Growth driven by surround technologies
The demand for fiber optic technology is expected to grow significantly in the coming years due to its wide range of applications in areas such as cloud computing, 5G, IoT, artificial intelligence, and smart cities. In addition, fiber optic innovation will focus on improving system performance, efficiency, and functionality by developing new materials, designs, and techniques. Innovations include hollow-core fibers, which reduce the loss and dispersion of the signal; photonic crystal fibers, which enable the transmission of light with novel properties; and fiber optic devices, which enable optical signal processing. Lastly, fiber optic regulation will involve establishing and enforcing standards that ensure the quality, reliability, compatibility, and security of systems while addressing ethical and environmental issues. 10 Gigabit passive optical network (GPON) technology was an industry-adopted standard in 2023 and a pioneering step that offered download and upload speeds of up to 10 Gbps. Some operators are looking at 25GPON; at some point, the industry may even be looking at trial 100GPON.

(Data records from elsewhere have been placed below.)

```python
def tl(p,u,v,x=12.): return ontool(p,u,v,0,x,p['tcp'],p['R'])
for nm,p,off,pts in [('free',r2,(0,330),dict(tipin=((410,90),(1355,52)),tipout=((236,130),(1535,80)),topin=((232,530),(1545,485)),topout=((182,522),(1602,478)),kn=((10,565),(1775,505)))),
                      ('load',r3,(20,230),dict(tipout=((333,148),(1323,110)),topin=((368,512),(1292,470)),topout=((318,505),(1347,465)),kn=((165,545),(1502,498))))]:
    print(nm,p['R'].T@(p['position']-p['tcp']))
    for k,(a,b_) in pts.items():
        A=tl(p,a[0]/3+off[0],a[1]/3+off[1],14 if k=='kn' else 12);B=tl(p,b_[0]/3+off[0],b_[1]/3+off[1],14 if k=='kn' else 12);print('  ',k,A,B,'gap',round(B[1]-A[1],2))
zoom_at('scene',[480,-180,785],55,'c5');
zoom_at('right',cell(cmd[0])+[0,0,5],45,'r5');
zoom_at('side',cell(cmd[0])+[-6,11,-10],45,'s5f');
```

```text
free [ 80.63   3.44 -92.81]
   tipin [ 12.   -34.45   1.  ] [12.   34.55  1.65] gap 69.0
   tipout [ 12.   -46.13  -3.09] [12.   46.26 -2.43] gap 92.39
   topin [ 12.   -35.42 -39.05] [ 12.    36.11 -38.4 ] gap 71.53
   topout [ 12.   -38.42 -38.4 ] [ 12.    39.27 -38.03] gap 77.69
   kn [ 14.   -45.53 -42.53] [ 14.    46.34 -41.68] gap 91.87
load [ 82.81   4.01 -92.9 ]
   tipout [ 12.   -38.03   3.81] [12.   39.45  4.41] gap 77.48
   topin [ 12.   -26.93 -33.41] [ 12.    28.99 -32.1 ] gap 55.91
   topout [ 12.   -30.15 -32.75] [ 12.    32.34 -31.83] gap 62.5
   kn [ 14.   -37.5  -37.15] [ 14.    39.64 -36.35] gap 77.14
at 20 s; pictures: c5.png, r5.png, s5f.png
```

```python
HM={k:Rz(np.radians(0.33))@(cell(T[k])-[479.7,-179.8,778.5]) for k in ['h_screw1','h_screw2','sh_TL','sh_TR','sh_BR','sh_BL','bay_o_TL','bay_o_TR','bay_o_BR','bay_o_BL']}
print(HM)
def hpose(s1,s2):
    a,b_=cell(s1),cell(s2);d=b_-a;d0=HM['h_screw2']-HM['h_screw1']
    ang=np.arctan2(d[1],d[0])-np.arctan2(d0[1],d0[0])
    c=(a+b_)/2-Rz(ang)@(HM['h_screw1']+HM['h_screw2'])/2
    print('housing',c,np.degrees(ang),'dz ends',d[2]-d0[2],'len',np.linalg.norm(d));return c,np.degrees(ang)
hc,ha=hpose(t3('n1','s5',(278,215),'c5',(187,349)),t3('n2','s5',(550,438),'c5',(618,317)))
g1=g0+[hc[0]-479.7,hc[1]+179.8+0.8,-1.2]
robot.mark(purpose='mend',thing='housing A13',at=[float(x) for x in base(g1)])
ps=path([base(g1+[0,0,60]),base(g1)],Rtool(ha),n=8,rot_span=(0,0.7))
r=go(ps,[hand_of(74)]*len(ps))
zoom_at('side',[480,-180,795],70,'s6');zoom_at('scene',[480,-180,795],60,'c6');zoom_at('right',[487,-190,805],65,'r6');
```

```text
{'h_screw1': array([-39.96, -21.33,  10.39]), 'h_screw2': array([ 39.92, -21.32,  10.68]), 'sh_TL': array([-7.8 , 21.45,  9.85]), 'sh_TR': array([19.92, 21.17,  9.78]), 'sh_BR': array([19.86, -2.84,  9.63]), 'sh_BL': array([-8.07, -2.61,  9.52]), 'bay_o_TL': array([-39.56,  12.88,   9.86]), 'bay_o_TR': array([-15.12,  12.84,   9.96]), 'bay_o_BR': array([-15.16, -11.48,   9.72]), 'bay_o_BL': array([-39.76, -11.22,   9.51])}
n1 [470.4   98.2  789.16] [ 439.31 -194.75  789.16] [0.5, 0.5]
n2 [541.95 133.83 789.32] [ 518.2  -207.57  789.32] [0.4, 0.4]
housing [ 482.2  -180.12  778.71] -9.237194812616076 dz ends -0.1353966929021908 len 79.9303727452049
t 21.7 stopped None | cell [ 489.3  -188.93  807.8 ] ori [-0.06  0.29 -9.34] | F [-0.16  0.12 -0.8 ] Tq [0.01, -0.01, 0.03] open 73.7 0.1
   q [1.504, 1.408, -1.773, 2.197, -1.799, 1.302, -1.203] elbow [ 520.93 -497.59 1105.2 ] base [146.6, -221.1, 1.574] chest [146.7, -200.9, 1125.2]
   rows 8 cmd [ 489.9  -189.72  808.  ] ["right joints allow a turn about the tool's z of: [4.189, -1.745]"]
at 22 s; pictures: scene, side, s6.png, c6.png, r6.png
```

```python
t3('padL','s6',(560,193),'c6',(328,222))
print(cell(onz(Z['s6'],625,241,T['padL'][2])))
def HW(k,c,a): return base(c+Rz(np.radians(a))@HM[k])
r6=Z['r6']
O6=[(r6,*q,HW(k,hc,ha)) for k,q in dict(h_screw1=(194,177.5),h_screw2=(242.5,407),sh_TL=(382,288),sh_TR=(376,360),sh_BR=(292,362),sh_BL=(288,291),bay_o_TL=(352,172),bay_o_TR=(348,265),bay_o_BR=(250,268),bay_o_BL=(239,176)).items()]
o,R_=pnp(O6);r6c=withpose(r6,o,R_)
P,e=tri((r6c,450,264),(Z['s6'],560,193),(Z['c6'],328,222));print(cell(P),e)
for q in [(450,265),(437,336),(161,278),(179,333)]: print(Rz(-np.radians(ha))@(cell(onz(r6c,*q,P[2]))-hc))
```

Moving towards a fiber-enabled digital world
The next heated debate centers on using the current laid fiber conduit mechanism. Quantum networking promises more significant levels of security, much more scalable architectures, and improved communications capabilities using quantum bits that can be zero and one simultaneously. A quantum network is built on three main elements. The quantum conduit acts as the physical pathway for sending quantum bits (qubits). Free-space and fiber-optic channels are two prevalent types of conduits. Quantum repeaters play a crucial role in establishing reliable connections between distant nodes.
This allows more complex operations to be performed and ensures that quantum Internet is much more efficient for specific applications. The opening of the first commercial quantum network happened in 2023. However, other networks are in the planning stage, and significant broadband hardware companies are developing advanced hardware. Quantum networks will be increasingly deployed in the days to come.
Broadband manufacturers will innovate and develop quantum hardware devices that meet the challenges ahead and support a future-enabled digital world. The savings projected by fiber will naturally grow and increase exponentially. Once the 5G wireless network is widely available, end retail users will use more streaming and remote working services and more virtual and augmented reality applications, further boosting fiber requirements. 6G is on the horizon, and the Wi-Fi 7 standard will be published in 2024, further pushing bandwidth demands.
Research and development are constantly pushing the boundaries of what's possible with fiber optics. Advances like multicore fibers, hollow-core fibers, and space-division multiplexing aim to increase data transmission capacity even further. Additionally, innovations in materials and manufacturing are making fiber optic cables more affordable and easier to install, leading to wider adoption.